Whenever Michael Mwangi told his fellow streetboys that one day he would fly an aeroplane, they would scoff at him and tell him those were hallucinations triggered by sniffing too much glue.
However, Mike as he prefers to be called, went on to achieve his dream. His story, from a glue-sniffing streetboy to a pilot, from the rough streets to the cockpit, is the stuff movies are made of.
Once a week, Mike and his fellow streetboys would walk to Nairobi’s Dandora dumpsite. The trip fuelled Mike’s fantasy of piloting a plane.
“There were days when the garbage truck would bring leftovers from the airport. The food tasted so good, especially if you got bread and butter. I kept imagining the kind of food passengers are served in aeroplanes,” he says.
Mike’s story began some 23 or 24 years ago. He is not sure of his age because his mother never kept a record of the date or year when he was born. For his birthday, he randomly picked January 7.
Mike’s father died when he was young. The old man’s kinsmen raided their home in Nairobi’s Kiambio slums and carted away everything.
Left with nothing, Mike’s mother started living in the streets with her three children- Mike, his brother and sister. The streets were rough.
“Life in the streets is tough. To dull the pain we were constantly high on glue and marijuana,” he says.
Mike had an added responsibility. Every day he had to look for some money to pay watchmen so that his mother and sister could sleep safely.
“Rape is one thing street women and girls go through a lot and I had to ensure that my mum and sister were safe,” he says.
His life started looking up when a Good Samaritan, Fred Mwaura, rescued him from the streets to Joy Divine Children’s Home in Nairobi’s Huruma estate.
There was one hurdle though- Mike’s mother was not happy with his decision to move out of the streets. He was her lifeline, and she was not about to let go.
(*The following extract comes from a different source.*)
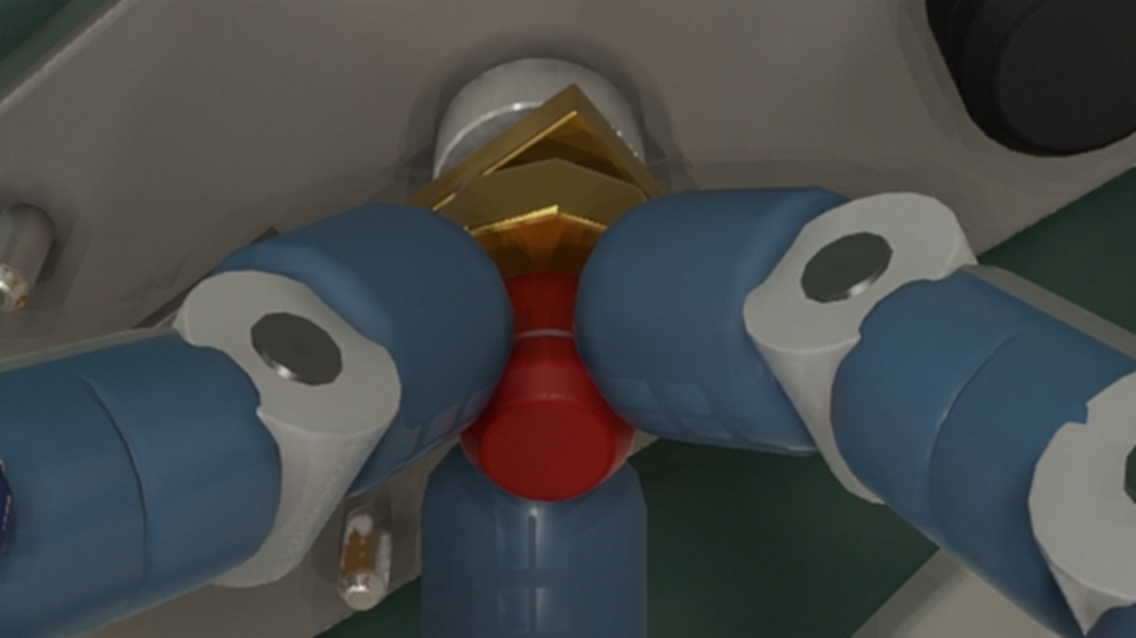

“Apart from paying her protection fees to the night watchmen, I would also share with her the little money I made from scavenging and selling scrap metal,” he recounts.
But he remained at the children’s home. Then one day, Suzy Ngige, a businesswoman married to a pilot, Captain Simon Ngige, came calling.
Suzy and some members of her church had gone for an outreach at the children’s home when she first met Mike. An instant bond formed between the boy and the woman he today calls mother.
The two got talking, and Mike told Suzy about his dream of going back to school and becoming a pilot some day. She was touched and arranged a meeting with the children’s home proprietor. They both agreed that Mike’s dream was valid.
Suzy then arranged to have Mike enrolled at Moi Forces Academy in Standard Four. But it was not going to be a smooth ride.
“At this point in my life I was struggling with withdrawal effects having been a glue addict for some time. Most of the time I slept in class,” he says.
Having led a carefree, rowdy life on the streets, Mike also found it a huge challenge fitting into a structured life.
In his first term in school, Mike managed position 54 out of 55.
However, he firmly kept his eye on the ball. By the time he was leaving Moi Forces Academy, in 2011 he was top of his class.
He then joined Dr Ribeiro Parklands High School in Nairobi where teachers noticed his leadership qualities and helped nurture them.
“I became the Christian Union chairman and was the head boy at Form Three. This means I was leading even those ahead of me,” he says with pride.
Mike, however, did not perform as well as he had wanted in his Kenya Certificate of Secondary Education (KCSE) exam in 2015, something that demoralised him. However, his guardian angel, Suzy, was there for him.
“One day she asked me whether I was still interested in my dream of being a pilot. When I said yes, she and her husband agreed to take me to an aviation college,” he recounts.
His dream was unfolding fast.
By 2017, he was sitting at the cockpit next to his mentor, Captain Ngige, flying on the Nairobi-Mandera route on Ngige’s Rudufu Airlines.
The feeling was exhilarating and overwhelming.
“It’s a feeling you can’t describe. Looking around at all the gadgets in the cockpit I was simply overwhelmed. I felt like crying. As I sat there the story of my life played before me. I saw my time in the streets longingly watching at planes in the sky. I remembered the mocking and taunts of my fellow streetboys when I told them of my dream to be a pilot,” he says.
Years later, Mike is at home in the cockpit.
Still, he has not forgotten where he came from. Every weekend, he heads out to the streets at Nairobi’s Mlango Kubwa to feed streets families.